For more from the article - including "other beautiful stars of cinema noir," check out the above link.

As an historical footnote, I might mention that Pandora's Box premiered in Warsaw on May 31, 1929. So far, I have been able to uncover a couple of reviews and a few advertisements (one even in a Warsaw Yiddish-language paper) about the Polish premiere. Here are my citations for those two reviews.

anonymous. "Przed Ekranem." Kurjier Warsawski, June 1, 1929.
--- review in Warsaw newspaper
anonymous. "Lulu Puszka Pandory." Kurjer Polski, June 4, 1929.
--- short review in
 Warsaw newspaper

Monday, March 2, 2009

Through a Lens Darkly, by Jan Wahl

Jan Wahl - acclaimed children's author and longtime friend of Louise Brooks - has recently published a memoir detailing his many friendships with actors and artists.

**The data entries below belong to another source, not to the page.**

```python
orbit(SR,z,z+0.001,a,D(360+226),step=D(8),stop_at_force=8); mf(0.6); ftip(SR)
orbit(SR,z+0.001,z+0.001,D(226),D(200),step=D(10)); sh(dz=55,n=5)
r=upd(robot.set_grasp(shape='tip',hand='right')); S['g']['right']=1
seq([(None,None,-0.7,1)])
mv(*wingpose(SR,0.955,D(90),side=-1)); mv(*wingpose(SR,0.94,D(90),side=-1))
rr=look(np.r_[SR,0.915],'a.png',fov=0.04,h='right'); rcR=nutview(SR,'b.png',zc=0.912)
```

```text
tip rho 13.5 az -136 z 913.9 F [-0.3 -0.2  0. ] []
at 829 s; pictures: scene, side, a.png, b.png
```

The book came out late last year from Bear Manor. And Louise Brooks is mentioned on the cover! I can't wait to get a copy.

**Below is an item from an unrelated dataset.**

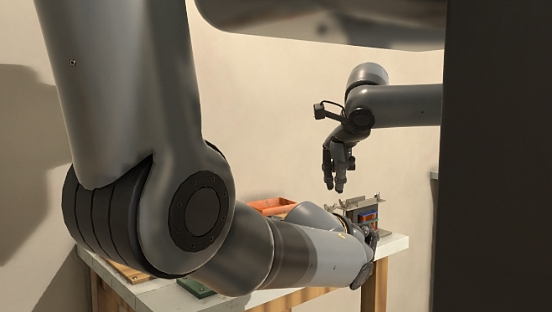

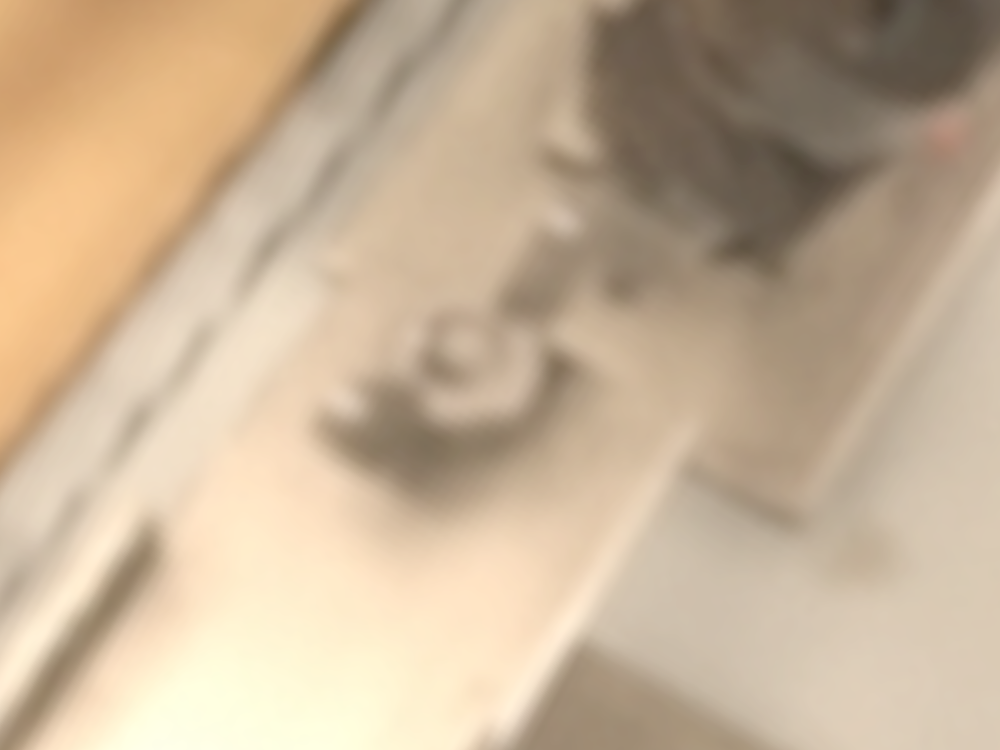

Book description: "Noted children's author Jan Wahl has led a storybook life-much of it connected to Arts and Movies. THROUGH A LENS DARKLY invites you to share personal encounters with many luminaries from the Golden Age of Entertainment. You are treated to revelations about Gloria Swanson, Isak Dinesen, Robert Mitchum, Rita Hayworth, and more. His essays will charm and mesmerize. Join him as he sheds light on the artistic contributions of lesser-known personalities like animators Hugh Harman and Rudy Ising-and legendary dancer Paul Swan. Navigating his life is truly an adventure. Journey to Denmark with him as he participates in the now classic film Ordet by the great director Carl Th. Dreyer. Come along as Jan relives a poignant twenty-year friendship with Louise Brooks. Enjoy his sense of humor as Mae West chases him out of her dressing room-and feel his shock as he almost kills Greta Garbo. You will come away from this book knowing why Jan Wahl is, as one child has put it, "America's Best Otter."

Sunday, March 1, 2009

Louise Brooks forgery for sale

A while back I blogged about Lee Israel and her book recounting her life as a biographer - and forger of letters. That story was told in Israel's Can You Ever Forgive Me?: Memoirs of a Literary Forger. In that widely reviewed book, the once well-regarded author confessed to having forged letters by the likes of Dorothy Parker, Noel Coward, and Louise Brooks - among others.

Recently, Israel has begun to sell some of the forged letters apparently NOT noticed by the FBI when the "scandal" over her "work" broke. And just the other day, she listed a forged Louise Brooks letter for sale on eBay. (She has also recently listed forged Dorothy Parker letters, etc....)

The eBay description reads, "Lee Israel, author of the recently published Can You Ever Forgive Me? Memoirs of a Literary Forger, which The New York Times called “pretty damned fabulous,” is offering several letters for sale – the hilarious forgeries that experts from coast to coast could not distinguish from the extraordinary letters written by the silent film star. These are the letters Lee Israel had not yet sold when the FBI came knocking at her door. $75 each, suitable for framing to bamboozle your literary friends. Letters of inauthenticity provided."